Sunday, January 23, 2022

Moscow May Be Preparing to Move Against Belarus Not Ukraine, Luzin Says

Paul Goble

            Staunton, Dec. 4 – The Russian and Western analytic communities are almost unanimous that Vladimir Putin’s placement for the second time in less than a year of 100,000 plus Russian troops on the western border of the Russian Federation presages a new Moscow move against Ukraine, Pavel Luzin says.

            But there are at least three other reasons why the Kremlin leader may have placed them there. First, he has forced the West and especially the United States to pay attention to him. Like the North Korean dictator, he takes actions to attract attention and force his opponents to speak with him (ridl.io/ru/voennaja-trevoga-2021-goda/).

            Second, such actions are a useful distraction for the Russian people and especially for members of the Russian elite from the intractable problems Russia now suffers from. They suggest to both that the Putin regime is still capable of action even if it is not action that benefits them directly.

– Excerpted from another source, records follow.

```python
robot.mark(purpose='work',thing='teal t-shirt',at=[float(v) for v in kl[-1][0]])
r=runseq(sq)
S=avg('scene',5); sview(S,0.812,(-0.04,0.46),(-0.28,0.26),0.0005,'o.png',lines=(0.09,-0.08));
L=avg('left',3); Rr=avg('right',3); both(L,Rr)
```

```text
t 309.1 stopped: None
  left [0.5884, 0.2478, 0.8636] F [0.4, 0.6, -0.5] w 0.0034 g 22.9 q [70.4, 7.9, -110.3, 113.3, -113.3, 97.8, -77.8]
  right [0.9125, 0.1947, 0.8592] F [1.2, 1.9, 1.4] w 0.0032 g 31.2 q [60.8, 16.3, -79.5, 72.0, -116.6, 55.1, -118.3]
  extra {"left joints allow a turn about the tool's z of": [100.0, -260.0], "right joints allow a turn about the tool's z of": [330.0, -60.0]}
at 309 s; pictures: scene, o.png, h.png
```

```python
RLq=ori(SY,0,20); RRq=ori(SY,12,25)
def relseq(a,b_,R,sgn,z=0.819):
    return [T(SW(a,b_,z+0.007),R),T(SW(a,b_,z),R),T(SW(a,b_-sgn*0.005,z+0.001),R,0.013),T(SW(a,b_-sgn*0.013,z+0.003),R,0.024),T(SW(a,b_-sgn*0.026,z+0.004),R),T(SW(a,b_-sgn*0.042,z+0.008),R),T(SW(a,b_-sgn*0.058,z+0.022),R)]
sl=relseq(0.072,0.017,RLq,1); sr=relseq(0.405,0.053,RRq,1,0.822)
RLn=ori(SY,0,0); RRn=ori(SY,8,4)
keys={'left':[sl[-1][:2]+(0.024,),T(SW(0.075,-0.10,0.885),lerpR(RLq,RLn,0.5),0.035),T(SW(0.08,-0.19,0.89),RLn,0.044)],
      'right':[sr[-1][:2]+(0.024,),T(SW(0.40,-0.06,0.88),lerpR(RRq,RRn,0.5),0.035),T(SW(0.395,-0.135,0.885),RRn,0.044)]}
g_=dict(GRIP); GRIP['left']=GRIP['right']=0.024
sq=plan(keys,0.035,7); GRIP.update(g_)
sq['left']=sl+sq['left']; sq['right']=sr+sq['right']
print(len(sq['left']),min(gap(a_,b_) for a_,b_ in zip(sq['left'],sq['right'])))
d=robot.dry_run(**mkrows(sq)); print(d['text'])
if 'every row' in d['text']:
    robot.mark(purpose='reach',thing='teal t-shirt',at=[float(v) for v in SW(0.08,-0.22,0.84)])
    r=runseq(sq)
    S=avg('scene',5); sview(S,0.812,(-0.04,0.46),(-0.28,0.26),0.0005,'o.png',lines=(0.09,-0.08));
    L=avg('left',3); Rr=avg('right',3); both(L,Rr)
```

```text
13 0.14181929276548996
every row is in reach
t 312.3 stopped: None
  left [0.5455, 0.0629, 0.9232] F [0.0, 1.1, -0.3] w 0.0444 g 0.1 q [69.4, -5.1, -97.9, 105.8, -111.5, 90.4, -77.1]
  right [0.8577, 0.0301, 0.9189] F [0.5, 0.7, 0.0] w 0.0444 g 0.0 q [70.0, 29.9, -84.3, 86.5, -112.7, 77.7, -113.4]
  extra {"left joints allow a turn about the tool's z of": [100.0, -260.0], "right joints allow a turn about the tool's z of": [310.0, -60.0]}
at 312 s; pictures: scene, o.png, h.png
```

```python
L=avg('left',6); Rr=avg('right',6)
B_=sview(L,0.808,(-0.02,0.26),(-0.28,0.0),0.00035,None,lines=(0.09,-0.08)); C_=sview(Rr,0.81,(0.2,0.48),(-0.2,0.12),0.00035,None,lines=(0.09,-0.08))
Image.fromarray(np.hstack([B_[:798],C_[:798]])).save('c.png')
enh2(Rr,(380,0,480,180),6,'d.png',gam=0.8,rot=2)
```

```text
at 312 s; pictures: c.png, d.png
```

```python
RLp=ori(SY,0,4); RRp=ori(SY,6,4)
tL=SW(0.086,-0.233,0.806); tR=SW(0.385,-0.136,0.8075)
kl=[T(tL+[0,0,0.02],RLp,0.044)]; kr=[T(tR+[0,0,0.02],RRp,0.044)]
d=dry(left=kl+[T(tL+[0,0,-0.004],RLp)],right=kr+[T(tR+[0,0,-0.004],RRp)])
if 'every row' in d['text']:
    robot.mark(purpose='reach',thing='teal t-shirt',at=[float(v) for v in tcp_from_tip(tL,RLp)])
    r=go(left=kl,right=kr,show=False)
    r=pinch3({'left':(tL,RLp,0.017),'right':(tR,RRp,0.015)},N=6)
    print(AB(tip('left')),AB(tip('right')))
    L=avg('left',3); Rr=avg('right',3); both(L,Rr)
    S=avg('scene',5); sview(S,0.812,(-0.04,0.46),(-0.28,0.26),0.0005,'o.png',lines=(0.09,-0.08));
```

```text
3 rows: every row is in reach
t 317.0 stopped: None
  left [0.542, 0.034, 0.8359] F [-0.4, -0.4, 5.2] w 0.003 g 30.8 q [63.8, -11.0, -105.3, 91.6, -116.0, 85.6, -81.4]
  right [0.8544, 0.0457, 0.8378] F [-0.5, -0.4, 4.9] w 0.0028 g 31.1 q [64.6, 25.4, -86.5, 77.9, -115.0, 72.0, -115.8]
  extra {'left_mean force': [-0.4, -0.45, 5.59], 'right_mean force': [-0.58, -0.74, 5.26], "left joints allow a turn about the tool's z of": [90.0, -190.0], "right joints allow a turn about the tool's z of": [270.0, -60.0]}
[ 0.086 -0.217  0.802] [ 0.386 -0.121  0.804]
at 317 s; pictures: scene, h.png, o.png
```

            And third – and this may be the most important neglected possibility of all – Putin may be planning a military move against Belarus. Putting troops where he has allows for that possibility and absorbing Belarus has been much higher longer on Putin’s priority list than getting involved in a major war in Ukraine with the inevitable Western response.

            In support of that argument, Luzin says that the thing Putin most fears in the case of Ukraine has not come to pass. Ukraine has not made itself into an attractive “anti-Russia,” and so he has no compelling reason to move against it now, especially if even more Western sanctions are a certainty if he does.

            Moving against Belarus, however, is a different matter. The West would be unlikely to respond as harshly. Indeed, it might even welcome at least privately a move that removed from office the man who in most Western capitals is still mistakenly referred to as “the last dictator in Europe.”

            Putin has shown himself a master of misdirection in the past. Western analysts should at least be alive to the possibility that he may do so again.